De acordo com a Procuradoria da República, pelo menos nove carros apreendidos foram usados para levantar dinheiro em bancos. Segundo a investigação, o golpe começava com a ajuda de um agente da Polícia Federal, identificado como James Pontes da Silva, acusado de abrir as portas do pátio onde eram guardados os carros recolhidos pela Justiça.

- Esse agente da Polícia Federal recebia 15% dos financiamentos, 15% de cada financiamento obtido - diz Anamara Osório, procuradora da República.

Outro integrante do grupo, Valter de Souza, tido como o chefe da quadrilha, anotava as placas dos carros apreendidos. A informação era repassada para Márcio Batista, funcionário público com acesso ao cadastro do Detran. Na falta de registro do bloqueio judicial, o passo seguinte era a falsificação de documentos com a participação de Maycon Pereira e Ludemi Antonio de Souza.

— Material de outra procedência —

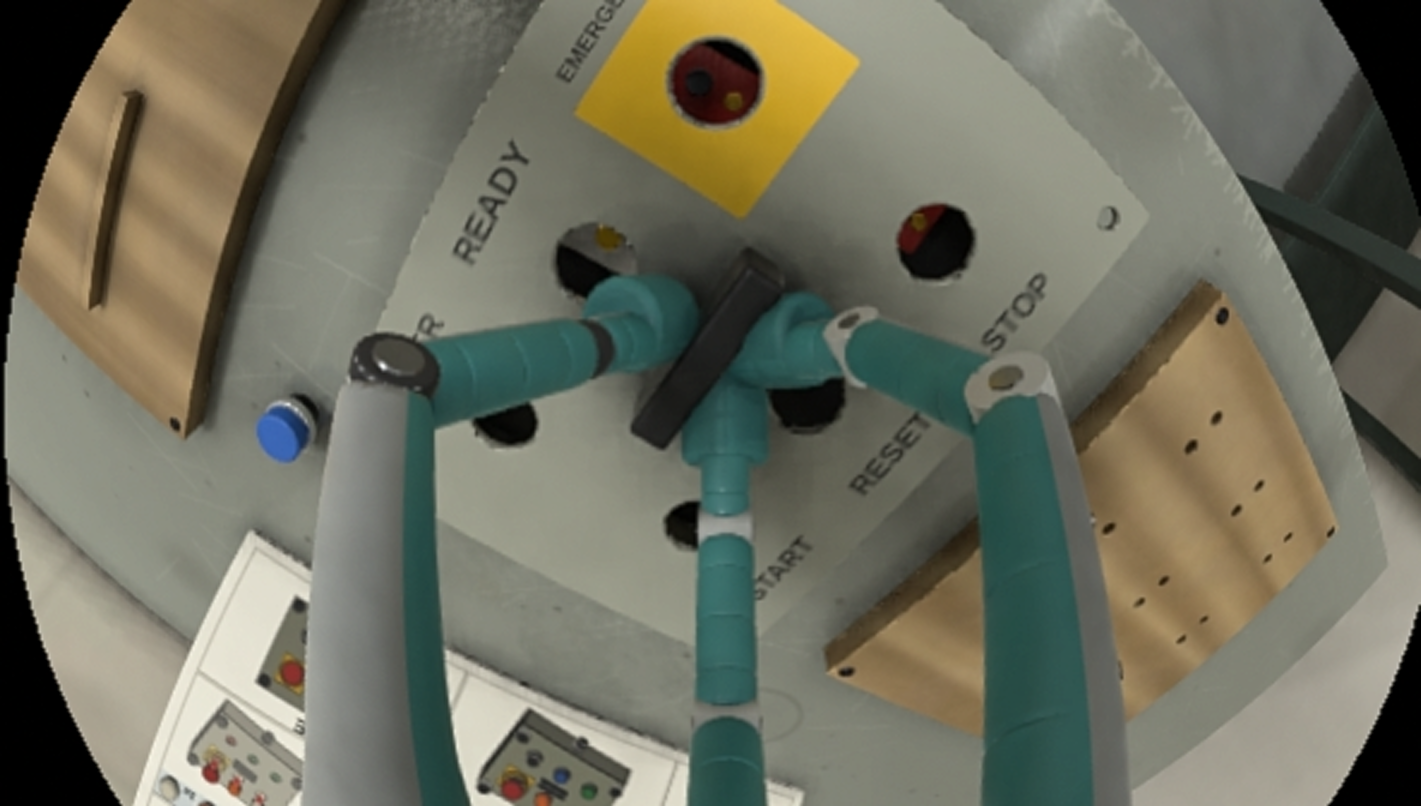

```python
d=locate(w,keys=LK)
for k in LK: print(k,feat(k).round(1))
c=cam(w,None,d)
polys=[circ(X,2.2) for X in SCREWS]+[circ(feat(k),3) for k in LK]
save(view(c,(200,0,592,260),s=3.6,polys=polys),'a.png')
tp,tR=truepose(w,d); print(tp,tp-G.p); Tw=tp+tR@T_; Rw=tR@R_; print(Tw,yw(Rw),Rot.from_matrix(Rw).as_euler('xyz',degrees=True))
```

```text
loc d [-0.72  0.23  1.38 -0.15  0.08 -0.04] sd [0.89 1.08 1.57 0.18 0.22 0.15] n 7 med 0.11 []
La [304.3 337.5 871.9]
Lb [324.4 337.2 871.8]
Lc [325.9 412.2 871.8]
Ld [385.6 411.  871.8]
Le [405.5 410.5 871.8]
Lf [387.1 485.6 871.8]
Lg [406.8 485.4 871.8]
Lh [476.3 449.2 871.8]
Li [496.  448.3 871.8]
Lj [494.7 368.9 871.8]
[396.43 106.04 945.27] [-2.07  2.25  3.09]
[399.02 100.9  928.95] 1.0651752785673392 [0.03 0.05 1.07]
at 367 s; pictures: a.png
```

Ludemi era responsável pela fabricação de toda documentação para pegar dinheiro emprestado, como se fosse para comprar os automóveis que nunca estiveram à venda. O golpe se aproveitou da burocracia, da demora entre a apreensão do carro e o alerta ao Detran.

- Isso deveria ser automático, deveria ser direto no sistema. Uma vez apreendido o carro a autoridade responsável por aquela apreensão, com autorização da justiça federal, entraria no sistema e colocaria o bloqueio, se não pela polícia, pela própria Justiça Federal - diz Anamara.

Segundo a Polícia Federal, os dados sobre carros apreendidos são repassados à Justiça Federal em 24 horas. A Justiça Federal disse que vai estudar uma forma de tornar mais rápido o bloqueio dos carros no sistema do Detran.

Quanto ao agente James Pontes da Silva, a direção da Polícia Federal informou que não teria como encontrá-lo para responder às acusações já que ele está aposentado desde o mês passado. Os advogados dos outros réus negaram que eles tenham cometido os crimes e disseram que a defesa será feita durante o processo criminal.